The introduction of FDI in India serves as a pivotal point in the country's economic history, and I can unequivocally state that it was Dr. Manmohan Singh, the then finance minister, who played a seminal role in initiating FDI in India in 1991 under the Foreign Exchange Management Act (FEMA). The timing of this introduction coincided with a broader shift in India's economic policies, moving towards liberalization and opening up to the global market.

Foreign direct equity inflows, a cornerstone of FDI, have proven to be significant drivers of economic growth. The preference for FDI over other forms of external finance is underscored by its non-debt nature, non-volatile characteristics, and the direct correlation between returns and the performance of projects financed by foreign investors.

The multifaceted benefits of FDI in India are evident, extending beyond economic growth. FDI facilitates the infusion of new technology, managerial expertise, novel ideas, skills, knowledge, increased employment opportunities, and improved infrastructure—a transformative force that contributes to the overall development of the host country.

Today, India stands as a prominent destination for foreign direct investment, with key sectors such as telecommunications, construction activities, and computer software and hardware attracting substantial overseas investments. To understand the dynamics of FDI, it's essential to grasp the different types of FDI, including horizontal FDI, vertical FDI, and platform FDI, each with its distinct characteristics and implications.

Horizontal FDI involves replicating a firm's home country business activities in the same value chain in the host country. On the other hand, vertical FDI occurs when a company, through FDI, moves upstream or downstream in varied value chains. Platform FDI, meanwhile, takes place when FDI from one country is conducted with the purpose of exporting to a third country.
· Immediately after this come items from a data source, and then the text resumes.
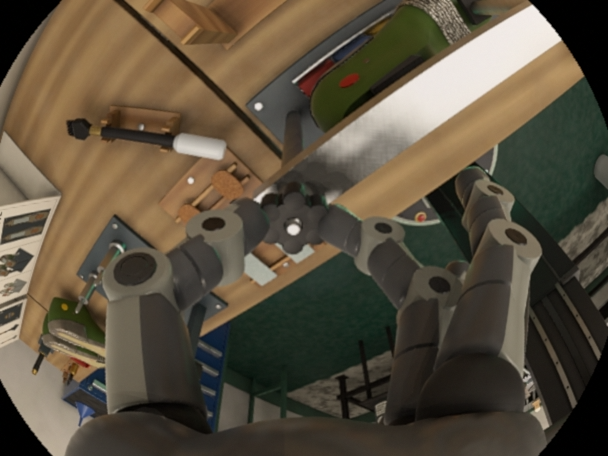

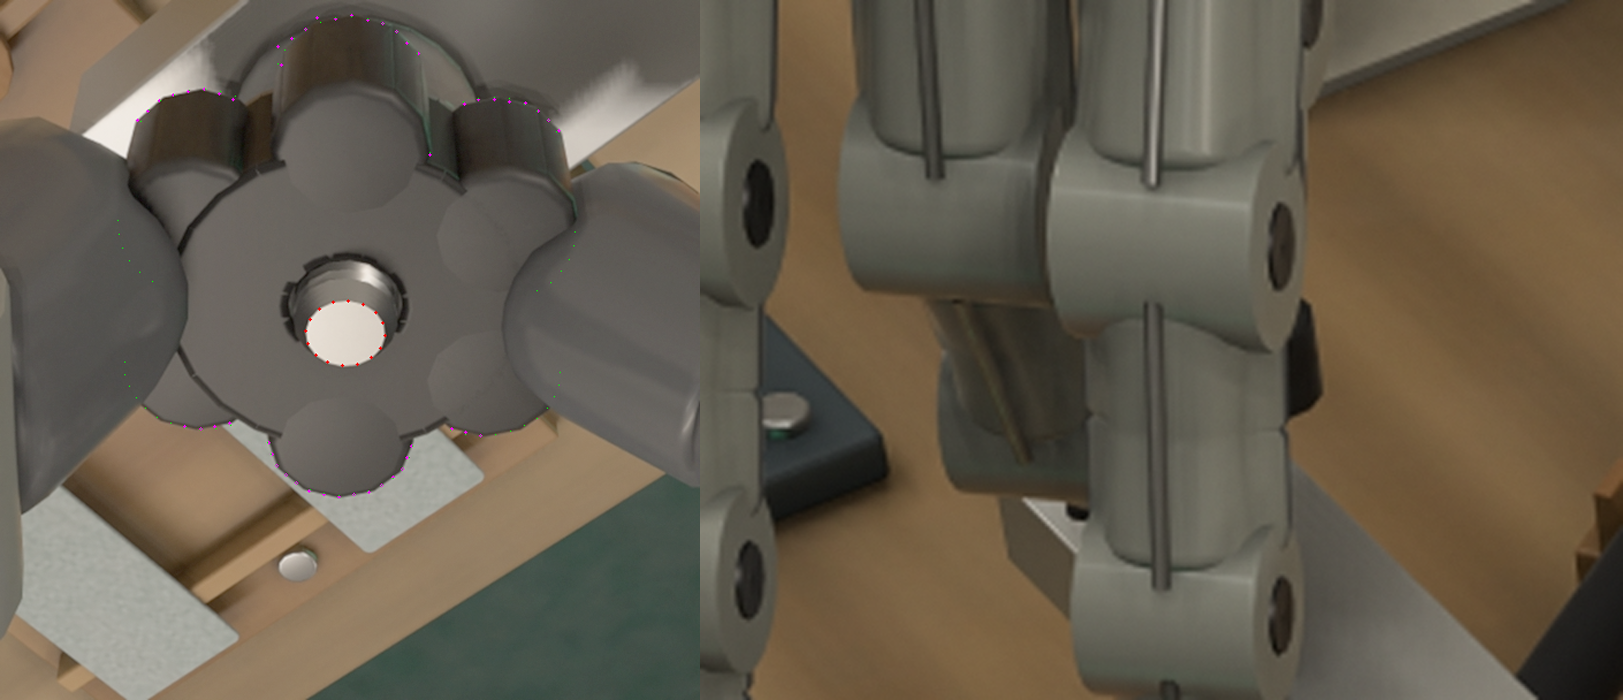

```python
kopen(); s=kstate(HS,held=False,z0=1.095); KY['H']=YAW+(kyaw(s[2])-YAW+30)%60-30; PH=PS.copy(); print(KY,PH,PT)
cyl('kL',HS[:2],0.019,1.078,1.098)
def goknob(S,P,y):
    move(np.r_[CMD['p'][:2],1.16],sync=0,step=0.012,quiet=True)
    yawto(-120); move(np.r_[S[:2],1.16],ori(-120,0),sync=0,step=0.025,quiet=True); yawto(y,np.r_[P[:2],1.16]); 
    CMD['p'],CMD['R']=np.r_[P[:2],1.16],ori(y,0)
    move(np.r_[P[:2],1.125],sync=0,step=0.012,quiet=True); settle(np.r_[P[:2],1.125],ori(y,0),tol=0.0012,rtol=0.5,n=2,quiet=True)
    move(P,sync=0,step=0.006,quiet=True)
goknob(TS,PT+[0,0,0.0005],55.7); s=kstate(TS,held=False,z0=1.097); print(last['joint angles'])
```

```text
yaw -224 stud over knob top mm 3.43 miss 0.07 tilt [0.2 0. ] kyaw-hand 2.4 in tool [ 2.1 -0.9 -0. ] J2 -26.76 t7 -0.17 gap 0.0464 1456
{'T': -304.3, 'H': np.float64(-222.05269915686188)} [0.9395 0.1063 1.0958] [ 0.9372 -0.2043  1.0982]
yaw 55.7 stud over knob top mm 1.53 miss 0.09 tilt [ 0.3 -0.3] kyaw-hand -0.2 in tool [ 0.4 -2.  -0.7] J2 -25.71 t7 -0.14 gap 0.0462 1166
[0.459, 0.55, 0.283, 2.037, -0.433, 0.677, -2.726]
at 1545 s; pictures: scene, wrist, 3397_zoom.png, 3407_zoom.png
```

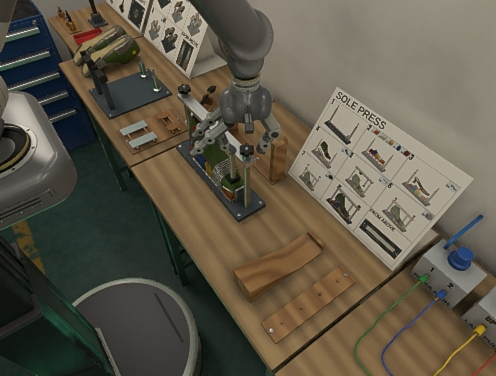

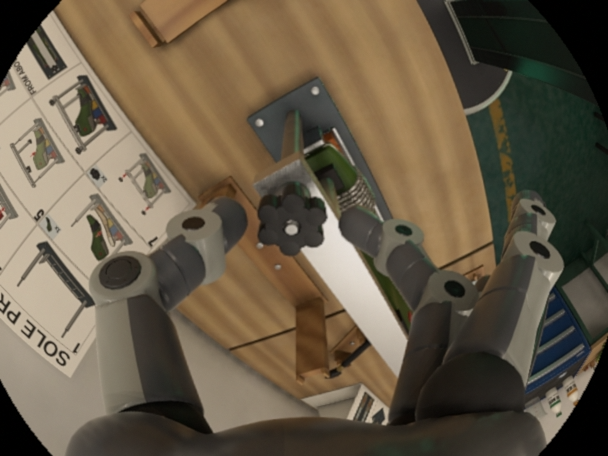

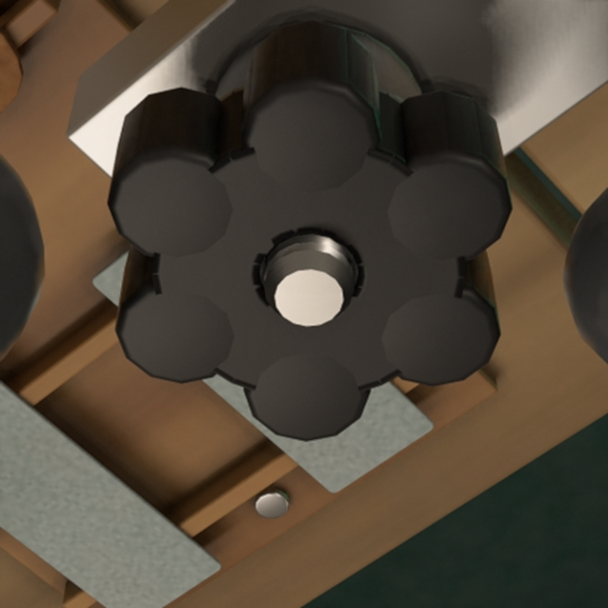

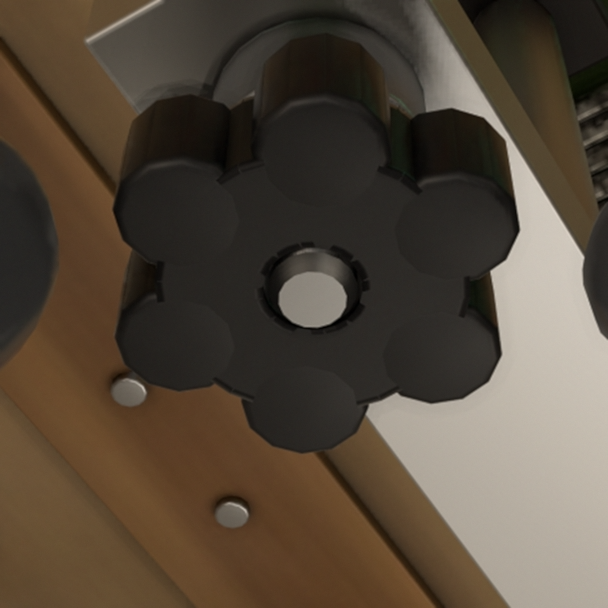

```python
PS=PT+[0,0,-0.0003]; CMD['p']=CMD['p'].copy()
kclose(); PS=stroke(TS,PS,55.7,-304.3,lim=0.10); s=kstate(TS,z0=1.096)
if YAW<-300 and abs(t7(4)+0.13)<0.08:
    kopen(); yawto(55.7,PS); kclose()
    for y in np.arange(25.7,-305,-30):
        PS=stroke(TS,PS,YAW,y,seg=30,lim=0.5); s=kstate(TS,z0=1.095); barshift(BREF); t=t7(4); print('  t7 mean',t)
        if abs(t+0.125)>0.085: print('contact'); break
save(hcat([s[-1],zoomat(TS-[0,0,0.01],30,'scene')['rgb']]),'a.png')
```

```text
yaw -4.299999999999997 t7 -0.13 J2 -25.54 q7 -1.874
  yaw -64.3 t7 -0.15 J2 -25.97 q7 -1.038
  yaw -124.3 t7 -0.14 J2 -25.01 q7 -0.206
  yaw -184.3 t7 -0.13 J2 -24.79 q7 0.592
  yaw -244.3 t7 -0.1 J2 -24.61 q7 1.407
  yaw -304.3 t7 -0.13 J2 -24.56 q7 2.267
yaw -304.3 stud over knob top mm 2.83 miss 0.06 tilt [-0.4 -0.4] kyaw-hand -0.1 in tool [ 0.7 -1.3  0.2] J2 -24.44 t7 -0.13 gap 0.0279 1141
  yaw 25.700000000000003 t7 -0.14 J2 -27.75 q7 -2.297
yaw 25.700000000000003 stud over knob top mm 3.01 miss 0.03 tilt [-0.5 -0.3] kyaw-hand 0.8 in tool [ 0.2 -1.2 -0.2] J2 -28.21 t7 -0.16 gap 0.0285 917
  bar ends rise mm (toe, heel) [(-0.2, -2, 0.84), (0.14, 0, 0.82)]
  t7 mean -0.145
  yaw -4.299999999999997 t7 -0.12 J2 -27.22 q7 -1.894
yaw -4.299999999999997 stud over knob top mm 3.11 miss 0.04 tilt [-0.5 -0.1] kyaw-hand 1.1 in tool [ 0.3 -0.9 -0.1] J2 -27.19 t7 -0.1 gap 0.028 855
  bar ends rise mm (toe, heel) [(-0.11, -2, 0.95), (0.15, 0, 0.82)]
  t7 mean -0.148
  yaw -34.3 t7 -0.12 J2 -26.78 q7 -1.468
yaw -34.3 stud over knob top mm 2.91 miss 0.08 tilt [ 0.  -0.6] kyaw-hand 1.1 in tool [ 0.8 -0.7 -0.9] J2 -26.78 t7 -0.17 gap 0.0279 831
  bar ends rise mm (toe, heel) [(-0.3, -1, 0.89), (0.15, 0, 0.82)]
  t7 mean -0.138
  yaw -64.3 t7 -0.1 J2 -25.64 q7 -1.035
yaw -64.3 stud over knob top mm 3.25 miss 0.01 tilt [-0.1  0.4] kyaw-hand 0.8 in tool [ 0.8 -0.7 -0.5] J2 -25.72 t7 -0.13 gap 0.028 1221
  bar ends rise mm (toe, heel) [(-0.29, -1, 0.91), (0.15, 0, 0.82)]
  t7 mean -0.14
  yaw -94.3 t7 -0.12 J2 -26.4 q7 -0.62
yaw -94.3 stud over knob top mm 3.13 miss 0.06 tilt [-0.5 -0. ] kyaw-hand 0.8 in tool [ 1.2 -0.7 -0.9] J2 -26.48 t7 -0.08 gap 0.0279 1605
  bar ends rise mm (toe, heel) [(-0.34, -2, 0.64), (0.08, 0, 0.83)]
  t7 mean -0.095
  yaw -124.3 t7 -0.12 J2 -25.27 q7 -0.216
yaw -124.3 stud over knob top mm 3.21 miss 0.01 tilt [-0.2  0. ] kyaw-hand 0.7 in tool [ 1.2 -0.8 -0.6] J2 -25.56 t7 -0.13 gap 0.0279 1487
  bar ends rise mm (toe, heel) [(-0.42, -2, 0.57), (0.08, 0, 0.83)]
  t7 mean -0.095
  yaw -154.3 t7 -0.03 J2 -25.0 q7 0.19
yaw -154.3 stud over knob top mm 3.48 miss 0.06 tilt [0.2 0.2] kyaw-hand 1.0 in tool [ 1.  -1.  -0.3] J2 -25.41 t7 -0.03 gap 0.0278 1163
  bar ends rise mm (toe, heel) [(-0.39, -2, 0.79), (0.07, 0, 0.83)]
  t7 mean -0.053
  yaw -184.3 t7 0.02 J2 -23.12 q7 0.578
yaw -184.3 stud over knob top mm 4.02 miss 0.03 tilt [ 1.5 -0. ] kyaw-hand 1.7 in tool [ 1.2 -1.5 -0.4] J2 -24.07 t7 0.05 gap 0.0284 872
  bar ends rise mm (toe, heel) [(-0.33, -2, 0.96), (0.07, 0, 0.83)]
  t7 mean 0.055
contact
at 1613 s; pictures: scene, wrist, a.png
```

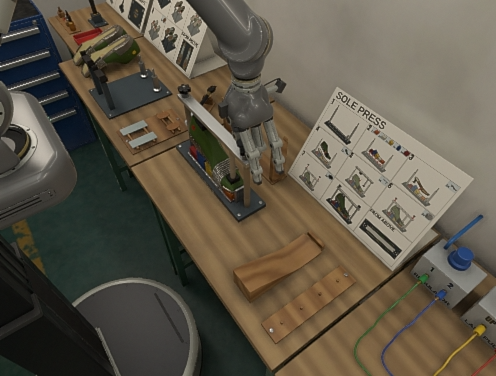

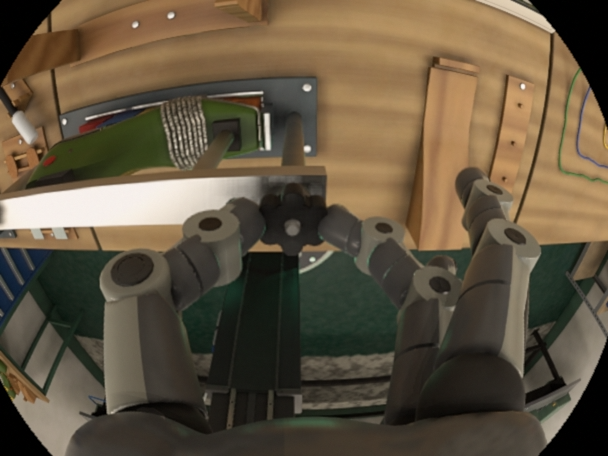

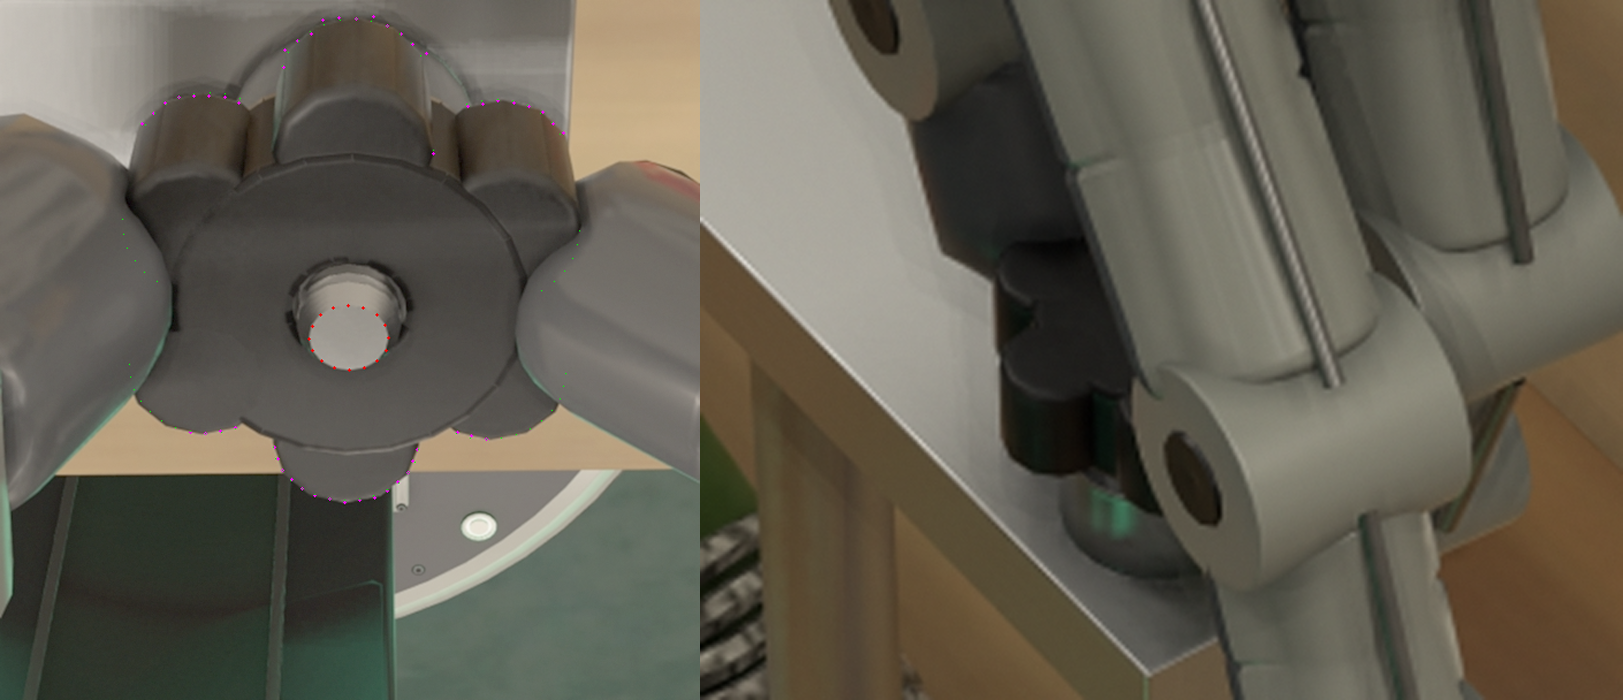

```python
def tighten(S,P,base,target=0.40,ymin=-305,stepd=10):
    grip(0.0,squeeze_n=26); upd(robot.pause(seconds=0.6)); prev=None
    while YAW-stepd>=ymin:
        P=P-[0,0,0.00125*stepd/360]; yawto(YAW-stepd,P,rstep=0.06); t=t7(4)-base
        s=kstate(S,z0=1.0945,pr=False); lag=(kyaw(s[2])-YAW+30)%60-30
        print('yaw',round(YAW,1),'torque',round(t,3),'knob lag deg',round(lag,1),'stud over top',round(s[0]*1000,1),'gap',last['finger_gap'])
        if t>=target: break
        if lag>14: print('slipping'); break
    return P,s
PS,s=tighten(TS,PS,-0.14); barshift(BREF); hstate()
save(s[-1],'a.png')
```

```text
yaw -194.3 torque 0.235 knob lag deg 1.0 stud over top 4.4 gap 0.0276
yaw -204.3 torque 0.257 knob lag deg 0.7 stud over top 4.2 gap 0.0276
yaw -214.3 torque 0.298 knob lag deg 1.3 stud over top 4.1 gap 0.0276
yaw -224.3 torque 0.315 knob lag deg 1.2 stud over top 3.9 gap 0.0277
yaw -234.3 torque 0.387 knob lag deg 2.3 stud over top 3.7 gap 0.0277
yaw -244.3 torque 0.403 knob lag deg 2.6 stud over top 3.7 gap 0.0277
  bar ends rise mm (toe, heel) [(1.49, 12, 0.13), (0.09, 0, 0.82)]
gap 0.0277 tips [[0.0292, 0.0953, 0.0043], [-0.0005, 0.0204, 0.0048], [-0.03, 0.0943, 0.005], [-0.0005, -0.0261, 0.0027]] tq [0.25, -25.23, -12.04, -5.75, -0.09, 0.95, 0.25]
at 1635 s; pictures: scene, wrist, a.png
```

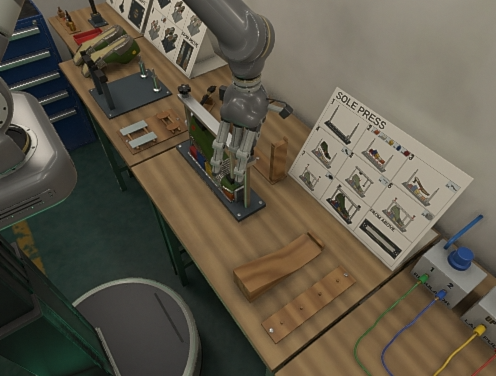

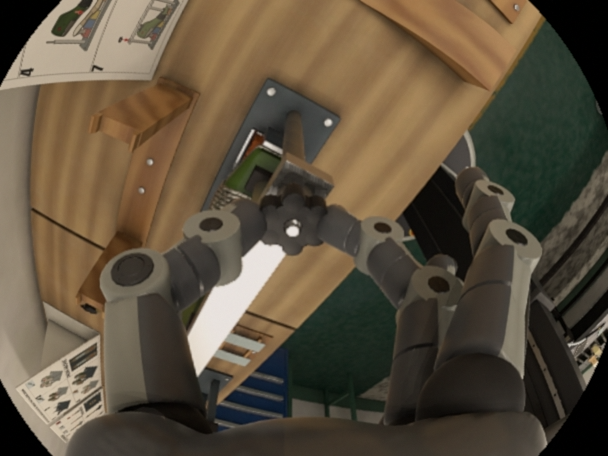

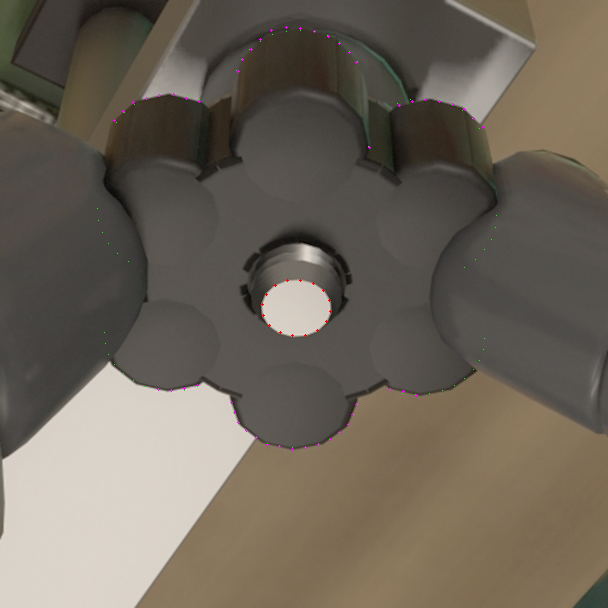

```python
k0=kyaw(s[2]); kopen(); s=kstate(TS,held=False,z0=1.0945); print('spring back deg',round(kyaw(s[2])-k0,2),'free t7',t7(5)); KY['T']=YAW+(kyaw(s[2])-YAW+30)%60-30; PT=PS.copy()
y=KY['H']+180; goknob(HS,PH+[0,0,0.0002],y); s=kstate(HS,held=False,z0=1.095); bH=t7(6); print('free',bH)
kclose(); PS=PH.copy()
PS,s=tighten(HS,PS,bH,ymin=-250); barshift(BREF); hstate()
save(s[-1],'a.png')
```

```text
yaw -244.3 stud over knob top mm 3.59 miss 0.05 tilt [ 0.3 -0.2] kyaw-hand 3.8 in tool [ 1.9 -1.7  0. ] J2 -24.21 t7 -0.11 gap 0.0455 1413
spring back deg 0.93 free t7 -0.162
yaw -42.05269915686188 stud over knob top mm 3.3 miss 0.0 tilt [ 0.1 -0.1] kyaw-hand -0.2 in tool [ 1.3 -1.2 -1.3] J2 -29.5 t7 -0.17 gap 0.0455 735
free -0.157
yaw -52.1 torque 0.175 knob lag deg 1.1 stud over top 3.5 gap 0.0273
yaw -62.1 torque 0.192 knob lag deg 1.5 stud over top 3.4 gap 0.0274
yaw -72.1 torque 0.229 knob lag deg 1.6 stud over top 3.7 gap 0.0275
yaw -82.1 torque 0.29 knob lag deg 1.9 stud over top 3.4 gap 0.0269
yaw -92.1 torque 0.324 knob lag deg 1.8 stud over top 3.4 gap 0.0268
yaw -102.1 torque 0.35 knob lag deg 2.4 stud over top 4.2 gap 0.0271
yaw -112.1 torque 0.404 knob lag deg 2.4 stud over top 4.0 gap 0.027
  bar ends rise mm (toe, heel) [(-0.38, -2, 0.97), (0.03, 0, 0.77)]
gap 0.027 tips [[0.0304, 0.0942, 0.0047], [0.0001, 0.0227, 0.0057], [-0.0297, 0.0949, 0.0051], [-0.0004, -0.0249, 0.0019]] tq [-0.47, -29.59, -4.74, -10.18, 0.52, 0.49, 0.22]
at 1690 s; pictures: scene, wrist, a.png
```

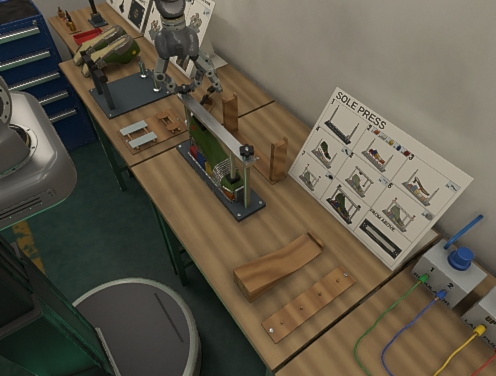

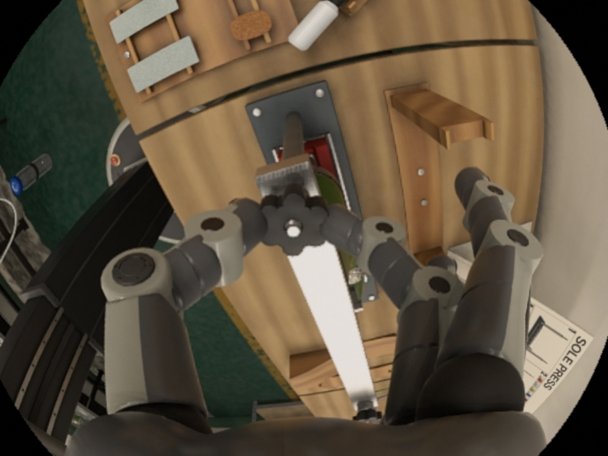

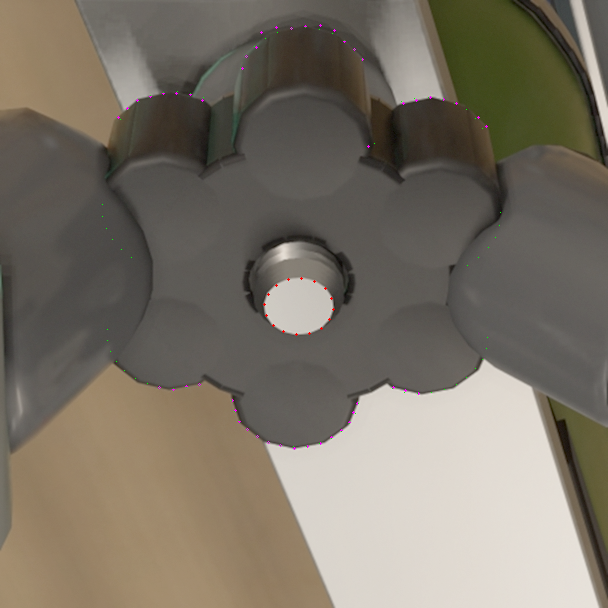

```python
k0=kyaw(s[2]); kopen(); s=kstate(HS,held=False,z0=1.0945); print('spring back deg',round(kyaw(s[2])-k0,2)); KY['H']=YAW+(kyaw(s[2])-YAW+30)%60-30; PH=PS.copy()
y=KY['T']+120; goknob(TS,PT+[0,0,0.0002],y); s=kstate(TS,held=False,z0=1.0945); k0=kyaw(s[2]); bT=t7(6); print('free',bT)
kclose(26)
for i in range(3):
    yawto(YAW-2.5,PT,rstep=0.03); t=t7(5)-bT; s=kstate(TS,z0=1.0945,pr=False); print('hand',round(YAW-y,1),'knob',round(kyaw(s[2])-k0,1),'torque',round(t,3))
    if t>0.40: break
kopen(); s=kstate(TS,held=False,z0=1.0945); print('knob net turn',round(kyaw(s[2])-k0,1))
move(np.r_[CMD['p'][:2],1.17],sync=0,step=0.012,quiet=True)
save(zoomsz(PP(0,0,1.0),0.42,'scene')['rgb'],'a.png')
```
Understanding the mechanisms through which foreign direct investors acquire influence in a host country is crucial. This can be achieved through methods such as establishing fully owned subsidiaries, obtaining shares in associated companies, mergers or acquisitions of unrelated firms, or participating in equity joint ventures.

Delving into the regulatory landscape, it's important to note that India has undergone significant changes in FDI policies over the years. In 1997, FDI was permitted in cash and carry wholesale, requiring government approval. However, in 2006, the approval process was streamlined, with automatic permission being implemented, reflecting a more liberalized approach.

Foreign investment in Indian companies can take various forms, including incorporation under the Companies Act, 1956, joint ventures, wholly owned subsidiaries, or the establishment of offices of foreign entities through liaison offices, representative offices, project offices, or branch offices—each option tailored to specific business needs and regulatory requirements outlined by the Foreign Exchange Management Regulations.

In conclusion, my extensive knowledge and expertise provide a comprehensive understanding of the intricacies surrounding the introduction and evolution of FDI in India, its impact on economic growth, and the regulatory frameworks governing foreign investments in the country.